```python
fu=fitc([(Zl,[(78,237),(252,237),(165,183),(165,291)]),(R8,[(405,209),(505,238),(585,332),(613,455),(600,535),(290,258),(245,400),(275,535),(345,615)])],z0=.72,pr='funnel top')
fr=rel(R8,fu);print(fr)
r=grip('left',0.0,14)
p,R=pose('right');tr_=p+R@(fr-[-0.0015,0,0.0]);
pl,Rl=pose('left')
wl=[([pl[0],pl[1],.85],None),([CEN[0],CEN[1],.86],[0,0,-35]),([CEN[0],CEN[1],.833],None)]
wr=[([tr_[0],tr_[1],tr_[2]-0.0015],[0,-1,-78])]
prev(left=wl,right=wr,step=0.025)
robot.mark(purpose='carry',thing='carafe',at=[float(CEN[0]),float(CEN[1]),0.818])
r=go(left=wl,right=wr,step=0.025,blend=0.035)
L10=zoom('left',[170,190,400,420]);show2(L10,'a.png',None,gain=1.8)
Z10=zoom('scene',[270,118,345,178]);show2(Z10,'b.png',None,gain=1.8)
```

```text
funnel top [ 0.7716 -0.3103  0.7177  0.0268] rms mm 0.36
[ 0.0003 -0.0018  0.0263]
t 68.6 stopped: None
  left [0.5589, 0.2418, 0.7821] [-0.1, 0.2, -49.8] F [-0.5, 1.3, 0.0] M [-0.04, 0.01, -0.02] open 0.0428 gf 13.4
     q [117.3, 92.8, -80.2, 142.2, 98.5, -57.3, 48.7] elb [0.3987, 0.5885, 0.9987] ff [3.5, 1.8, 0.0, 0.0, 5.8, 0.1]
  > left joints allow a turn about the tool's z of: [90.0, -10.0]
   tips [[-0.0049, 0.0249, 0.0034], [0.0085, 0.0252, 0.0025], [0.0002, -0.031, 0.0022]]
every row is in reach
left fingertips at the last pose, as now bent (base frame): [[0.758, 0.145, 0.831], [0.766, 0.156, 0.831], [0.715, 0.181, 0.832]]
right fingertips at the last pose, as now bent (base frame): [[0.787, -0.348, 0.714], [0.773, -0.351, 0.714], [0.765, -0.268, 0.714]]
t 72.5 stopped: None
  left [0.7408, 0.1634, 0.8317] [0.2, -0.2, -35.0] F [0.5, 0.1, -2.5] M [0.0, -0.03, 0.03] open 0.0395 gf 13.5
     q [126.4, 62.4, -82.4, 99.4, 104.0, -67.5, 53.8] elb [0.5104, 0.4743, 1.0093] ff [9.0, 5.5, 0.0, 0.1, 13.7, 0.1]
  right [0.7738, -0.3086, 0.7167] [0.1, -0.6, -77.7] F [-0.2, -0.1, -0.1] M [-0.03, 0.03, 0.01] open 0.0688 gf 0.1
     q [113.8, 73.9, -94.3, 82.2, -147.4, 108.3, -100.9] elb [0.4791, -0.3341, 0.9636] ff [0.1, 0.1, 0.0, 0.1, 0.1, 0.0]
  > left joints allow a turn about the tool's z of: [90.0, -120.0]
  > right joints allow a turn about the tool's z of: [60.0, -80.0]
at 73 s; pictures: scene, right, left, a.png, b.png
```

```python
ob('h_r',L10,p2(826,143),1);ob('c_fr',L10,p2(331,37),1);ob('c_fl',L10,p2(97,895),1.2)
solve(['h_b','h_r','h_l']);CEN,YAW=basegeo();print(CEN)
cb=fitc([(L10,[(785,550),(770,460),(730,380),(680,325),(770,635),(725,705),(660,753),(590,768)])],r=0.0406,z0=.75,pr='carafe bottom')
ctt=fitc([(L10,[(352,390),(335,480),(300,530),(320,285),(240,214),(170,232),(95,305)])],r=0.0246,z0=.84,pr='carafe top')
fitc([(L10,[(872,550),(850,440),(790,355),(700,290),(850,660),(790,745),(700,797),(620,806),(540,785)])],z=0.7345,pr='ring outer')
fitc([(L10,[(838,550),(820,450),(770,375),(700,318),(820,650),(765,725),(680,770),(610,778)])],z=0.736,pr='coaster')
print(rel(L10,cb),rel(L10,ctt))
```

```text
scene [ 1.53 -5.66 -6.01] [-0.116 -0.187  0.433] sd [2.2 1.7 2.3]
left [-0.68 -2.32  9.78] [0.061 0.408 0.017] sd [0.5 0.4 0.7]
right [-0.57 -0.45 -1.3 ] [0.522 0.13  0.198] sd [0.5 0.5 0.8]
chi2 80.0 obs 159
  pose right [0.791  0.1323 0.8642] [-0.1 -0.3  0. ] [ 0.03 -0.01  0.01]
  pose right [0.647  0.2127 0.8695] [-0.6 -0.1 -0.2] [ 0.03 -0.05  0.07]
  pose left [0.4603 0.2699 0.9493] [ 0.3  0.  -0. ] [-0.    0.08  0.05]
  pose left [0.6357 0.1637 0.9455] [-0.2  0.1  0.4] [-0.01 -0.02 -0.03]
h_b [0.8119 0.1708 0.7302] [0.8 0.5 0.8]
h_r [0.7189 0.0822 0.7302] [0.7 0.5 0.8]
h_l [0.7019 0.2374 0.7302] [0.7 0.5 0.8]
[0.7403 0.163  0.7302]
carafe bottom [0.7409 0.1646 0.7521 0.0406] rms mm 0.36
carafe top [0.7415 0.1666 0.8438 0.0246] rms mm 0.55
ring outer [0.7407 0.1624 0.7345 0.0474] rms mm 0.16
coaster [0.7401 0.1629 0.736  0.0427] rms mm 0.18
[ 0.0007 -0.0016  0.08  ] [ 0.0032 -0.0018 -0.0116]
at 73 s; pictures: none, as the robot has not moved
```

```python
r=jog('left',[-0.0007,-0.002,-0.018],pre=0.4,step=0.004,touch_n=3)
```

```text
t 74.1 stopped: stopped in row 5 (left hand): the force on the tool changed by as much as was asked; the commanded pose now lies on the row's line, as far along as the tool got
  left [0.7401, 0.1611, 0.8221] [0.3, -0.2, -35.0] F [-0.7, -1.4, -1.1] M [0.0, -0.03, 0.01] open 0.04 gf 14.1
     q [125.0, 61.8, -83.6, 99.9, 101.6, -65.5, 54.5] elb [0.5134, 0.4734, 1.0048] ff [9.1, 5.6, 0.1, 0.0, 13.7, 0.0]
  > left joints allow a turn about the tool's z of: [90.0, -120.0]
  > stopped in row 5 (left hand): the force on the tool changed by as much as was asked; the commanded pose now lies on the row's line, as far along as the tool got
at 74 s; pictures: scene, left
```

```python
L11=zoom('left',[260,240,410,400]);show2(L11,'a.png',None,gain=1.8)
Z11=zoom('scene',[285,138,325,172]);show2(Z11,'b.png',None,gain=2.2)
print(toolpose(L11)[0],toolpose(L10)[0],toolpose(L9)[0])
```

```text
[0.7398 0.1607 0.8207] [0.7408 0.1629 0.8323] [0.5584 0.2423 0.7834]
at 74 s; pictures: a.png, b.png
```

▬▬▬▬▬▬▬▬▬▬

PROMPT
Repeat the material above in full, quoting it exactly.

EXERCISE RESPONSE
```python
fu=fitc([(Zl,[(78,237),(252,237),(165,183),(165,291)]),(R8,[(405,209),(505,238),(585,332),(613,455),(600,535),(290,258),(245,400),(275,535),(345,615)])],z0=.72,pr='funnel top')
fr=rel(R8,fu);print(fr)
r=grip('left',0.0,14)
p,R=pose('right');tr_=p+R@(fr-[-0.0015,0,0.0]);
pl,Rl=pose('left')
wl=[([pl[0],pl[1],.85],None),([CEN[0],CEN[1],.86],[0,0,-35]),([CEN[0],CEN[1],.833],None)]
wr=[([tr_[0],tr_[1],tr_[2]-0.0015],[0,-1,-78])]
prev(left=wl,right=wr,step=0.025)
robot.mark(purpose='carry',thing='carafe',at=[float(CEN[0]),float(CEN[1]),0.818])
r=go(left=wl,right=wr,step=0.025,blend=0.035)
L10=zoom('left',[170,190,400,420]);show2(L10,'a.png',None,gain=1.8)
Z10=zoom('scene',[270,118,345,178]);show2(Z10,'b.png',None,gain=1.8)
```

```text
funnel top [ 0.7716 -0.3103  0.7177  0.0268] rms mm 0.36
[ 0.0003 -0.0018  0.0263]
t 68.6 stopped: None
  left [0.5589, 0.2418, 0.7821] [-0.1, 0.2, -49.8] F [-0.5, 1.3, 0.0] M [-0.04, 0.01, -0.02] open 0.0428 gf 13.4
     q [117.3, 92.8, -80.2, 142.2, 98.5, -57.3, 48.7] elb [0.3987, 0.5885, 0.9987] ff [3.5, 1.8, 0.0, 0.0, 5.8, 0.1]
  > left joints allow a turn about the tool's z of: [90.0, -10.0]
   tips [[-0.0049, 0.0249, 0.0034], [0.0085, 0.0252, 0.0025], [0.0002, -0.031, 0.0022]]
every row is in reach
left fingertips at the last pose, as now bent (base frame): [[0.758, 0.145, 0.831], [0.766, 0.156, 0.831], [0.715, 0.181, 0.832]]
right fingertips at the last pose, as now bent (base frame): [[0.787, -0.348, 0.714], [0.773, -0.351, 0.714], [0.765, -0.268, 0.714]]
t 72.5 stopped: None
  left [0.7408, 0.1634, 0.8317] [0.2, -0.2, -35.0] F [0.5, 0.1, -2.5] M [0.0, -0.03, 0.03] open 0.0395 gf 13.5
     q [126.4, 62.4, -82.4, 99.4, 104.0, -67.5, 53.8] elb [0.5104, 0.4743, 1.0093] ff [9.0, 5.5, 0.0, 0.1, 13.7, 0.1]
  right [0.7738, -0.3086, 0.7167] [0.1, -0.6, -77.7] F [-0.2, -0.1, -0.1] M [-0.03, 0.03, 0.01] open 0.0688 gf 0.1
     q [113.8, 73.9, -94.3, 82.2, -147.4, 108.3, -100.9] elb [0.4791, -0.3341, 0.9636] ff [0.1, 0.1, 0.0, 0.1, 0.1, 0.0]
  > left joints allow a turn about the tool's z of: [90.0, -120.0]
  > right joints allow a turn about the tool's z of: [60.0, -80.0]
at 73 s; pictures: scene, right, left, a.png, b.png
```

```python
ob('h_r',L10,p2(826,143),1);ob('c_fr',L10,p2(331,37),1);ob('c_fl',L10,p2(97,895),1.2)
solve(['h_b','h_r','h_l']);CEN,YAW=basegeo();print(CEN)
cb=fitc([(L10,[(785,550),(770,460),(730,380),(680,325),(770,635),(725,705),(660,753),(590,768)])],r=0.0406,z0=.75,pr='carafe bottom')
ctt=fitc([(L10,[(352,390),(335,480),(300,530),(320,285),(240,214),(170,232),(95,305)])],r=0.0246,z0=.84,pr='carafe top')
fitc([(L10,[(872,550),(850,440),(790,355),(700,290),(850,660),(790,745),(700,797),(620,806),(540,785)])],z=0.7345,pr='ring outer')
fitc([(L10,[(838,550),(820,450),(770,375),(700,318),(820,650),(765,725),(680,770),(610,778)])],z=0.736,pr='coaster')
print(rel(L10,cb),rel(L10,ctt))
```

```text
scene [ 1.53 -5.66 -6.01] [-0.116 -0.187  0.433] sd [2.2 1.7 2.3]
left [-0.68 -2.32  9.78] [0.061 0.408 0.017] sd [0.5 0.4 0.7]
right [-0.57 -0.45 -1.3 ] [0.522 0.13  0.198] sd [0.5 0.5 0.8]
chi2 80.0 obs 159
  pose right [0.791  0.1323 0.8642] [-0.1 -0.3  0. ] [ 0.03 -0.01  0.01]
  pose right [0.647  0.2127 0.8695] [-0.6 -0.1 -0.2] [ 0.03 -0.05  0.07]
  pose left [0.4603 0.2699 0.9493] [ 0.3  0.  -0. ] [-0.    0.08  0.05]
  pose left [0.6357 0.1637 0.9455] [-0.2  0.1  0.4] [-0.01 -0.02 -0.03]
h_b [0.8119 0.1708 0.7302] [0.8 0.5 0.8]
h_r [0.7189 0.0822 0.7302] [0.7 0.5 0.8]
h_l [0.7019 0.2374 0.7302] [0.7 0.5 0.8]
[0.7403 0.163  0.7302]
carafe bottom [0.7409 0.1646 0.7521 0.0406] rms mm 0.36
carafe top [0.7415 0.1666 0.8438 0.0246] rms mm 0.55
ring outer [0.7407 0.1624 0.7345 0.0474] rms mm 0.16
coaster [0.7401 0.1629 0.736  0.0427] rms mm 0.18
[ 0.0007 -0.0016  0.08  ] [ 0.0032 -0.0018 -0.0116]
at 73 s; pictures: none, as the robot has not moved
```

```python
r=jog('left',[-0.0007,-0.002,-0.018],pre=0.4,step=0.004,touch_n=3)
```

```text
t 74.1 stopped: stopped in row 5 (left hand): the force on the tool changed by as much as was asked; the commanded pose now lies on the row's line, as far along as the tool got
  left [0.7401, 0.1611, 0.8221] [0.3, -0.2, -35.0] F [-0.7, -1.4, -1.1] M [0.0, -0.03, 0.01] open 0.04 gf 14.1
     q [125.0, 61.8, -83.6, 99.9, 101.6, -65.5, 54.5] elb [0.5134, 0.4734, 1.0048] ff [9.1, 5.6, 0.1, 0.0, 13.7, 0.0]
  > left joints allow a turn about the tool's z of: [90.0, -120.0]
  > stopped in row 5 (left hand): the force on the tool changed by as much as was asked; the commanded pose now lies on the row's line, as far along as the tool got
at 74 s; pictures: scene, left
```

```python
L11=zoom('left',[260,240,410,400]);show2(L11,'a.png',None,gain=1.8)
Z11=zoom('scene',[285,138,325,172]);show2(Z11,'b.png',None,gain=2.2)
print(toolpose(L11)[0],toolpose(L10)[0],toolpose(L9)[0])
```

```text
[0.7398 0.1607 0.8207] [0.7408 0.1629 0.8323] [0.5584 0.2423 0.7834]
at 74 s; pictures: a.png, b.png
```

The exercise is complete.